Thèse soutenue

Transfert électronique dans des complexes de lanthanides : de la structure électronique à la réactivité

FR  |  
EN
Auteur / Autrice : Arnaud Jaoul
Direction : Carine ClavaguéraGrégory Nocton
Type : Thèse de doctorat
Discipline(s) : Chimie
Date : Soutenance le 19/09/2017
Etablissement(s) : Université Paris-Saclay (ComUE)
Ecole(s) doctorale(s) : École doctorale Sciences chimiques : molécules, matériaux, instrumentation et biosystèmes (Orsay, Essonne ; 2015-....)
Partenaire(s) de recherche : Laboratoire : Laboratoire de Chimie Moléculaire (Palaiseau ; 2014-....)
Établissement opérateur d'inscription : École polytechnique (Palaiseau, Essonne ; 1795-....)
Jury : Président / Présidente : Philippe Maître
Examinateurs / Examinatrices : Carine Clavaguéra, Grégory Nocton, Hélène Gérard
Rapporteurs / Rapporteuses : Marc Walter, Nicolas Mézailles

Résumé

FR  |  
EN

Comprendre les réactions biologiques requiert l'utilisation de composés capables de transférer des électrons de manière sélective et de stabiliser des intermédiaires réactionnels.

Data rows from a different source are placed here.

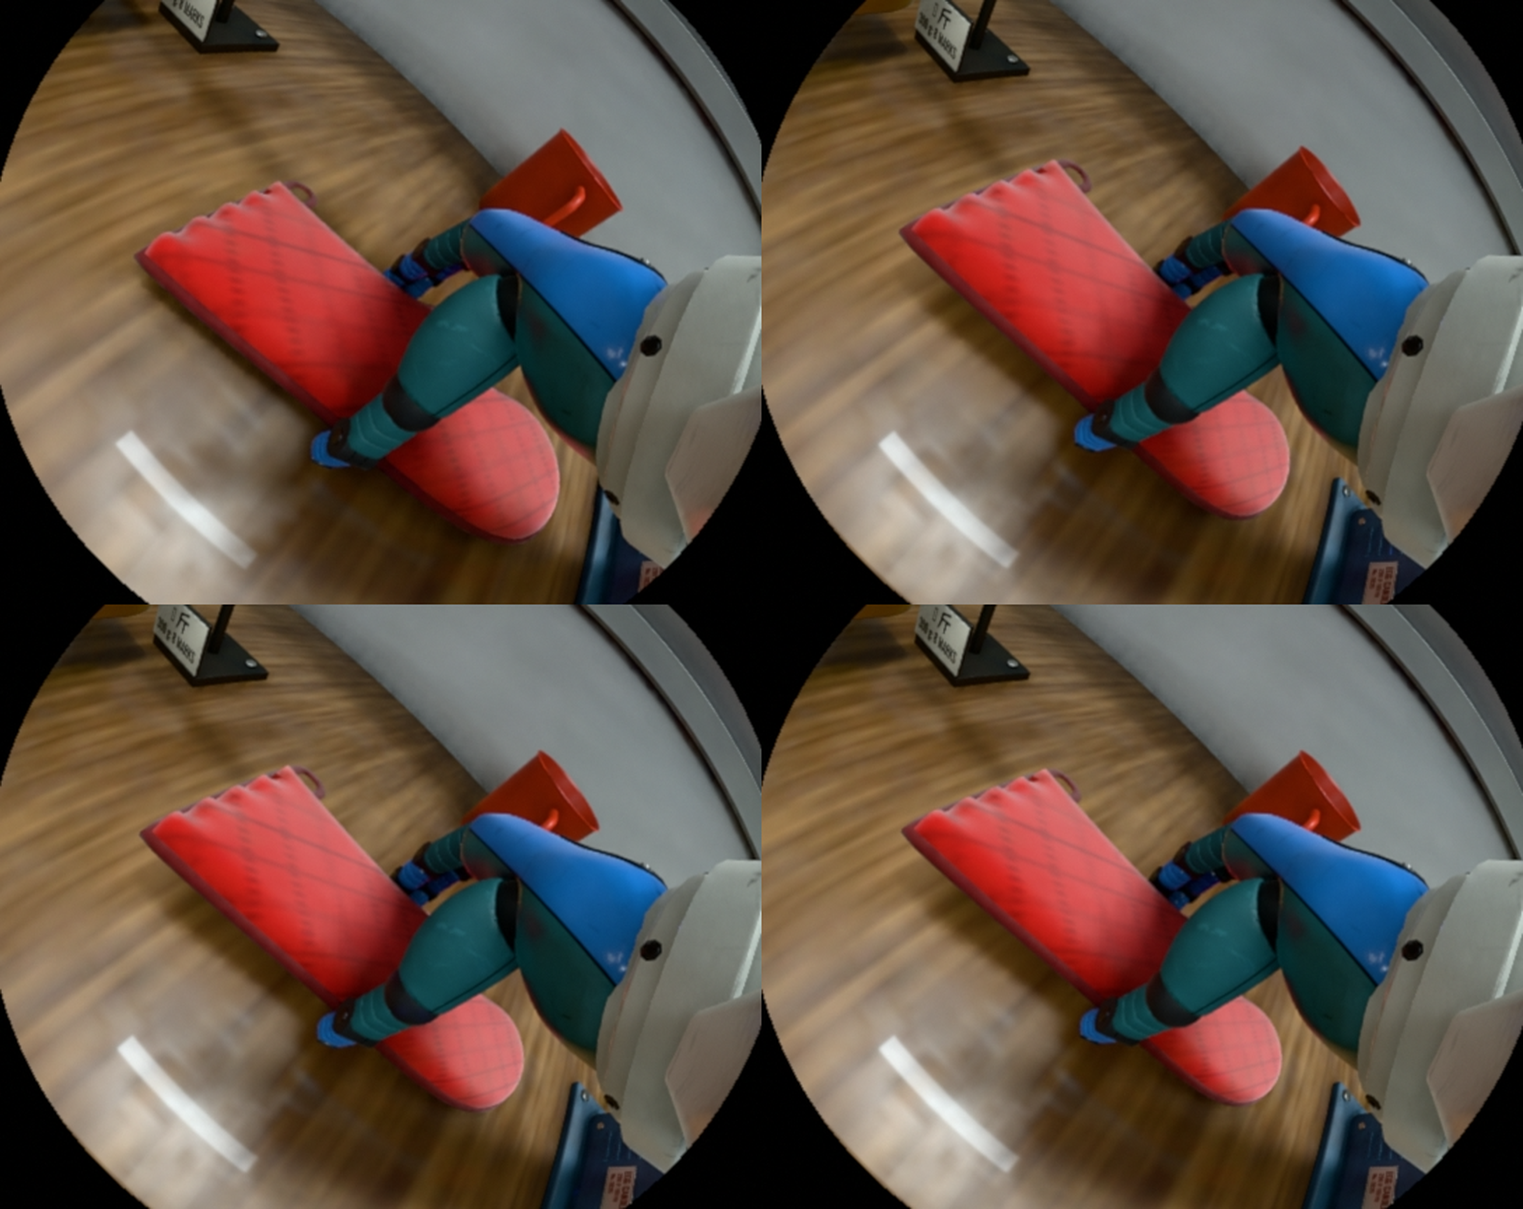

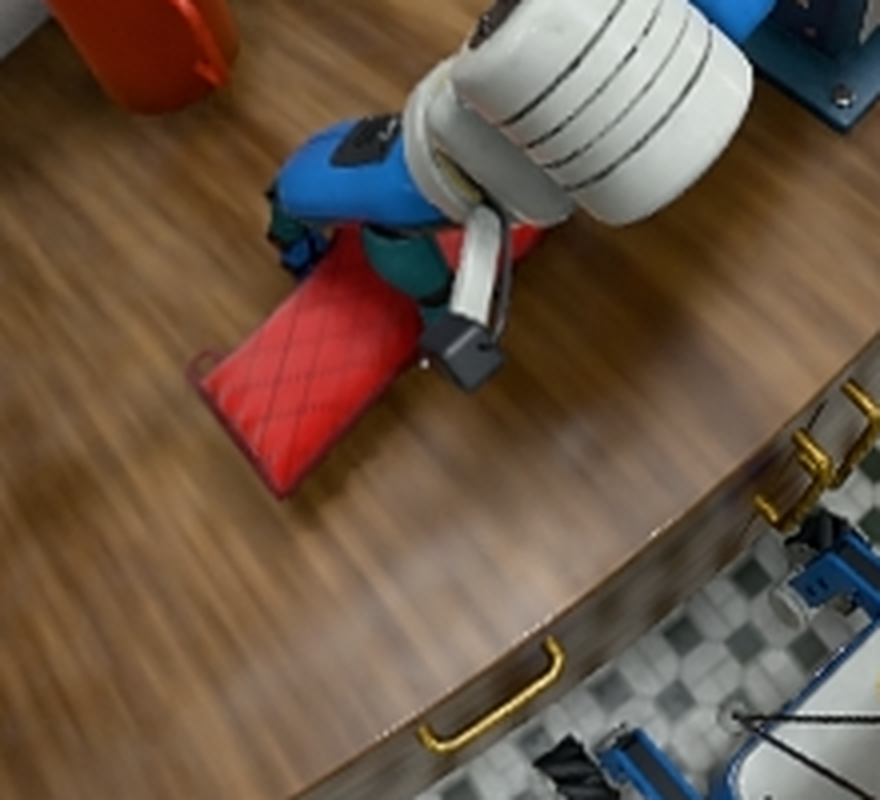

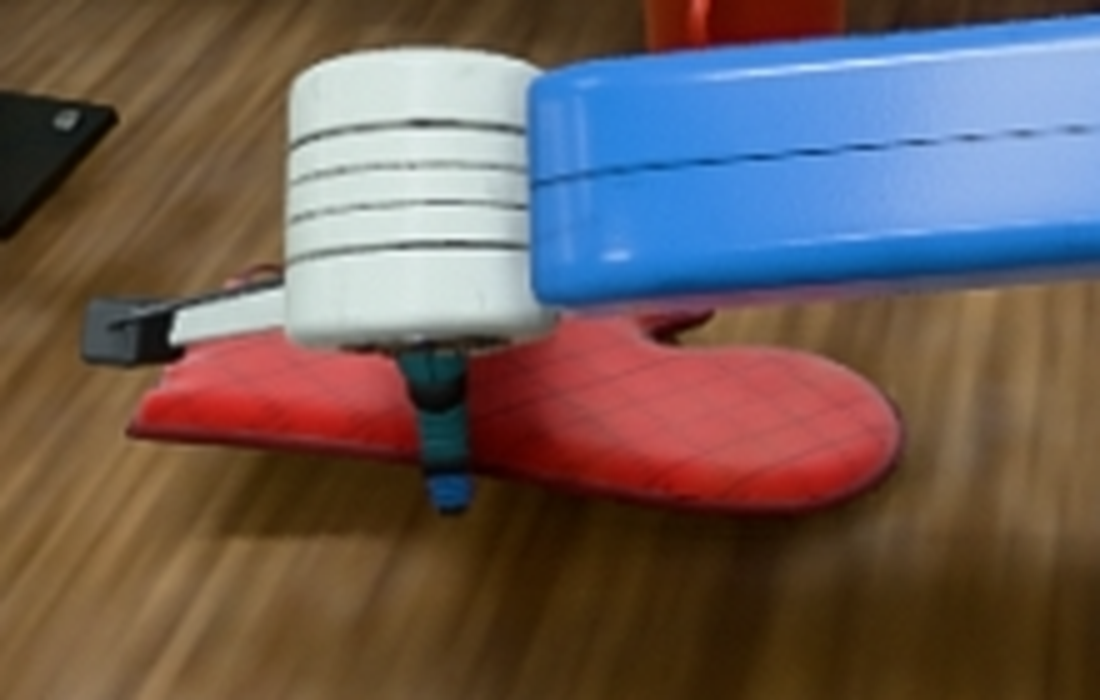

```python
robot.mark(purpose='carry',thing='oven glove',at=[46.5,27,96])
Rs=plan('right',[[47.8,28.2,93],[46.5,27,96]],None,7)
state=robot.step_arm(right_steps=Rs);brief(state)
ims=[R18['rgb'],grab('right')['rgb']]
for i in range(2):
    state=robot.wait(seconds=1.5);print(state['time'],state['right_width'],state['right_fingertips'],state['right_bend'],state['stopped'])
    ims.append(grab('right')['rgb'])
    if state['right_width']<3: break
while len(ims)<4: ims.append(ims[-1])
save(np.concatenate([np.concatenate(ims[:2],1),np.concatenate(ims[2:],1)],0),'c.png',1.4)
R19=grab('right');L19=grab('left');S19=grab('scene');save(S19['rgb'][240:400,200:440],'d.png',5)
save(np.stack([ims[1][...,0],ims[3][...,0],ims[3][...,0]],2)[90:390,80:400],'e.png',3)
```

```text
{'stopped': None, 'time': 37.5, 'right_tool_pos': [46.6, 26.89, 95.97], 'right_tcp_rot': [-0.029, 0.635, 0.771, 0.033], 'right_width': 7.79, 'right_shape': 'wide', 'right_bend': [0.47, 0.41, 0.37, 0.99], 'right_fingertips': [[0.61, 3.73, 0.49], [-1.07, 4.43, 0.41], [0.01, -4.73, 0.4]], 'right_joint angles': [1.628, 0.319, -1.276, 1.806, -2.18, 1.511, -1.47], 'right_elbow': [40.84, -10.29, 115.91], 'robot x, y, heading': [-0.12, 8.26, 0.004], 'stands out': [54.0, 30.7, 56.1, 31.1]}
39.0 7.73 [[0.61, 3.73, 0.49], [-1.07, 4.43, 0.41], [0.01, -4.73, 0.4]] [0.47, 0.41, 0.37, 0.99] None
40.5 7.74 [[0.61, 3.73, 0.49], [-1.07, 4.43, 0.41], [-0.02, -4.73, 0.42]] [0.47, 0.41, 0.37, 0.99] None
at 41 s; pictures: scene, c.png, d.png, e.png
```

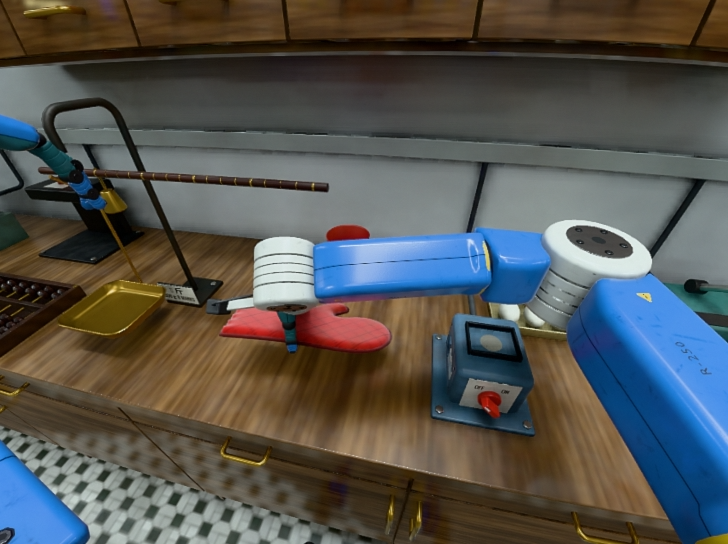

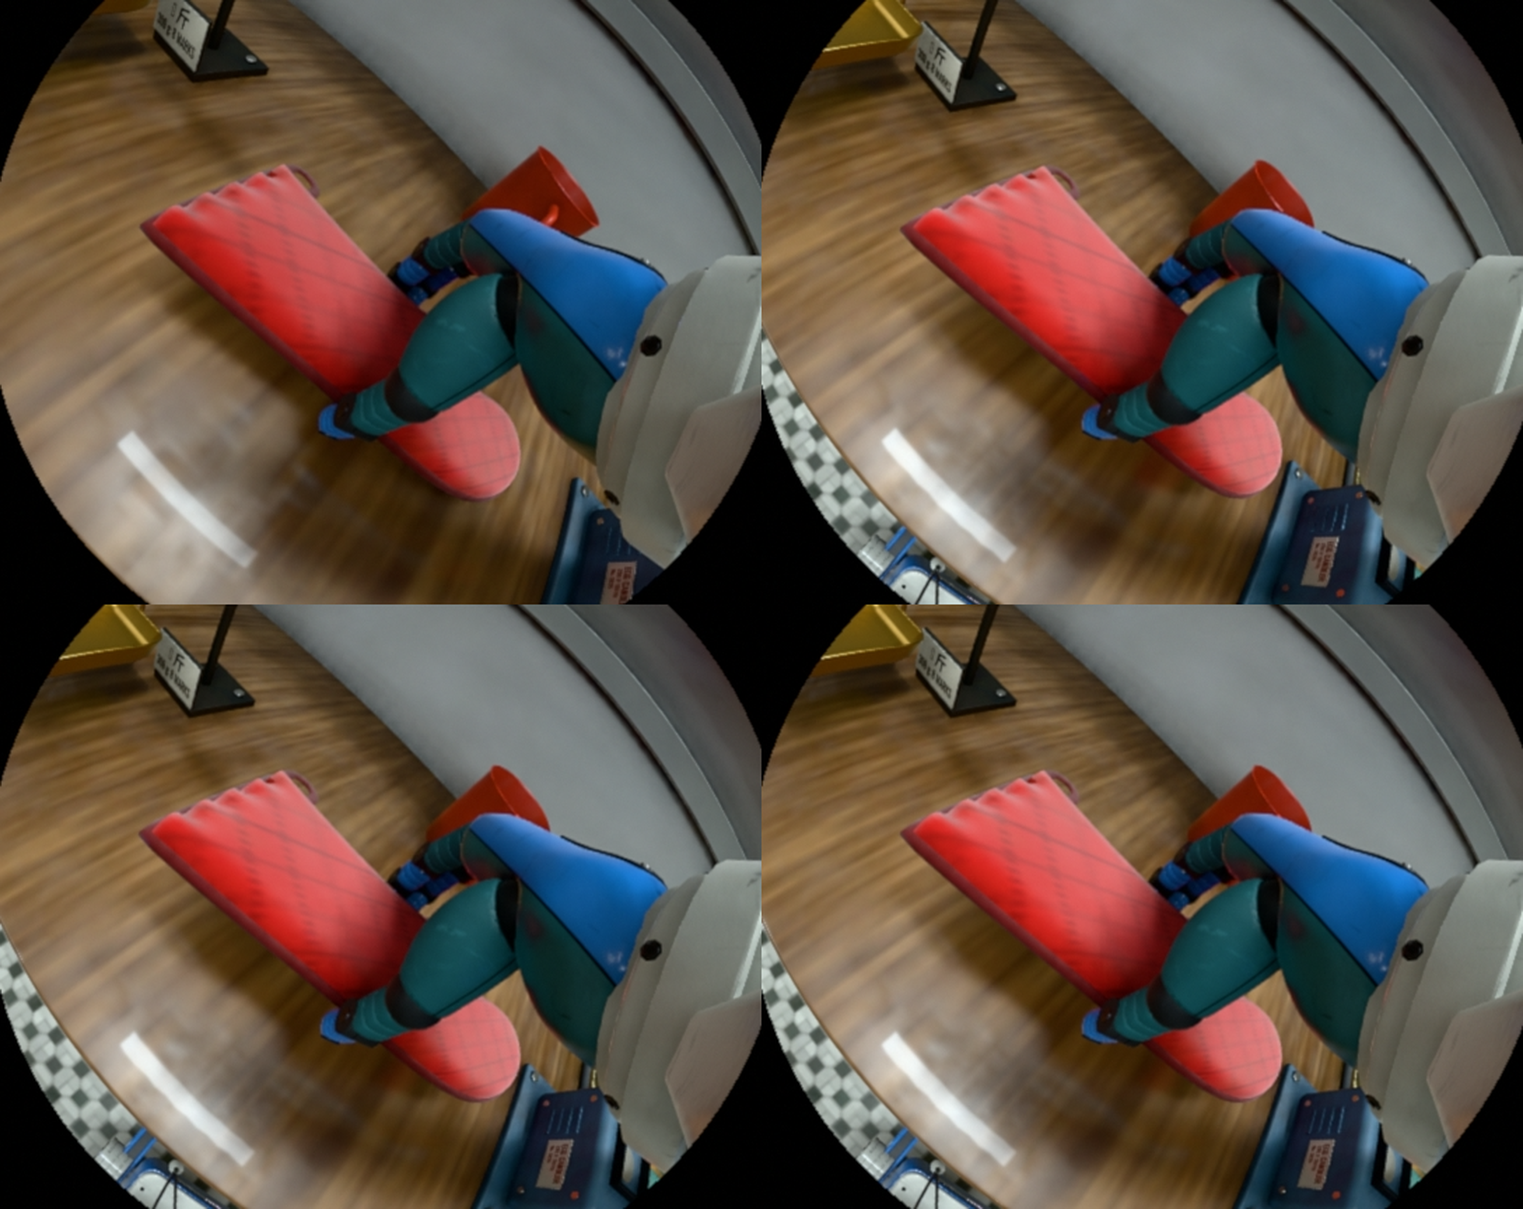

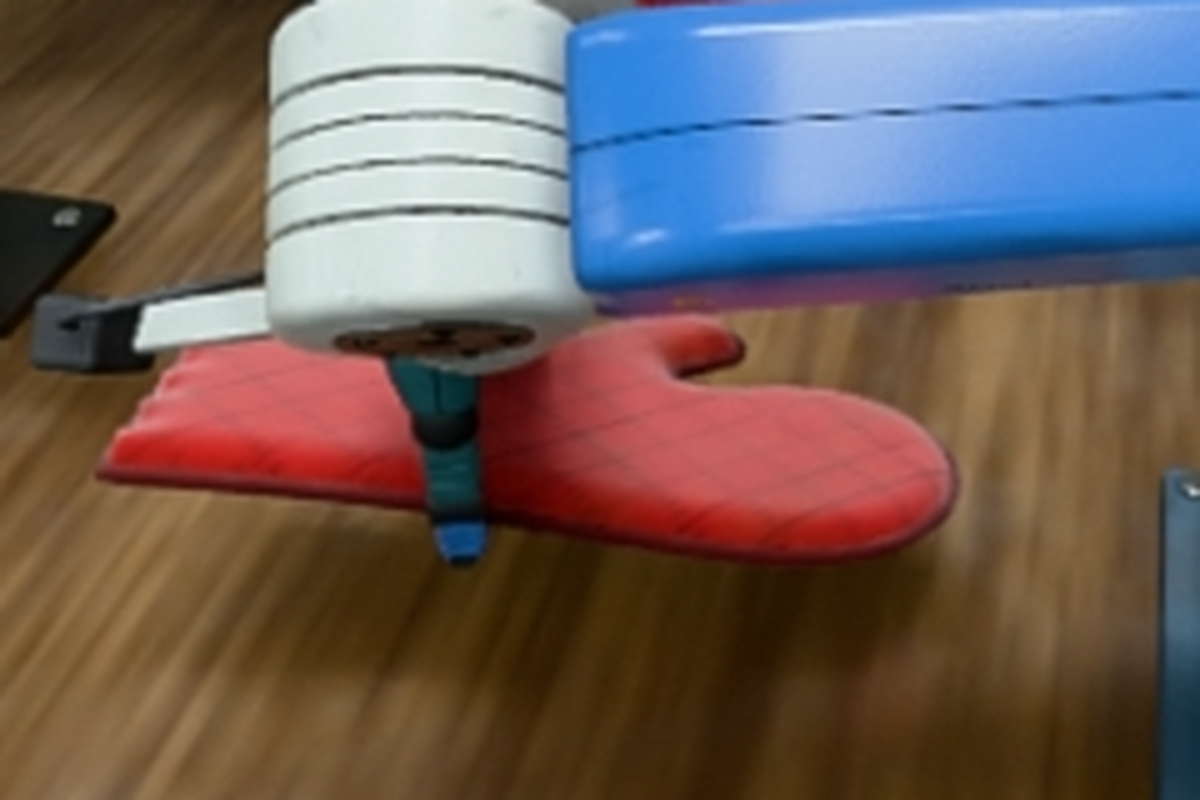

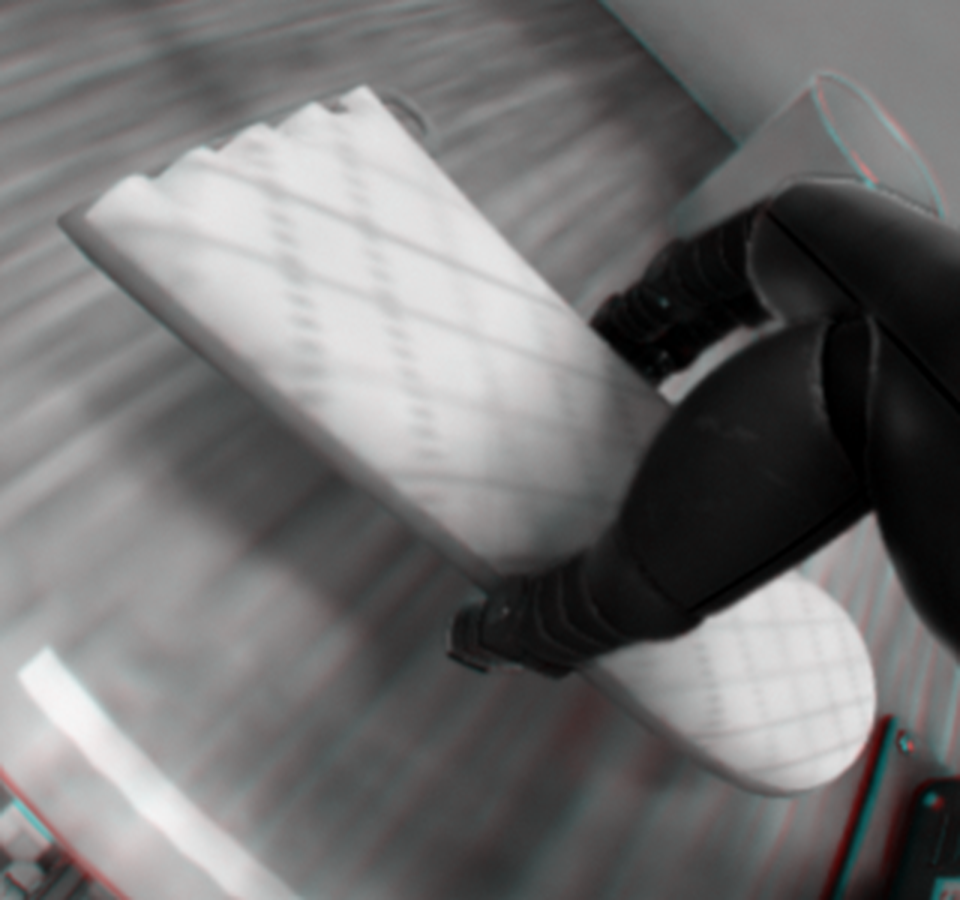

Ce travail s'est intéressé à la conception et à la réactivité de complexes de lanthanide divalents qui ont ce type de propriétés.Dans un premier temps, la réduction de deux molécules organiques, la phénanthroline et la benzophenone, a été étudiée. Les données thermodynamiques obtenues avec la phénanthroline ont permis de construire un ensemble de données de références de différentes fonctionnelles de la densité. Des méthodes de type TDDFT et CASSCF ont été ensuite mises en oeuvre afin de reproduire les spectres UV-visibles.Par la suite, les radicaux benzophenone et phénanthroline ont été utilisés afin de réaliser des réactions radicalaires. L'utilisation du radical tempo a permis de réaliser des réactions de réduction induite par les effets stériques des complexes. La compétition entre la benzophenone et la phénanthroline a également été étudiée et a permis de réaliser des couplages de type Minisci, qui sont inédits pour des complexes de lanthanides.Enfin, la réduction de composés organométalliques via un ligand N-hétérocyclique a été réalisée. Deux de ces composés ont été comparés vis à vis de la stabilisation de complexes de palladium au degré d'oxydation +IV. L'importance du ligand a été de plus étudiée grâce à des calculs CASSCF et DFT qui ont montré que certains types de ligands permettaient un transfert électronique plus direct jusqu'au palladium.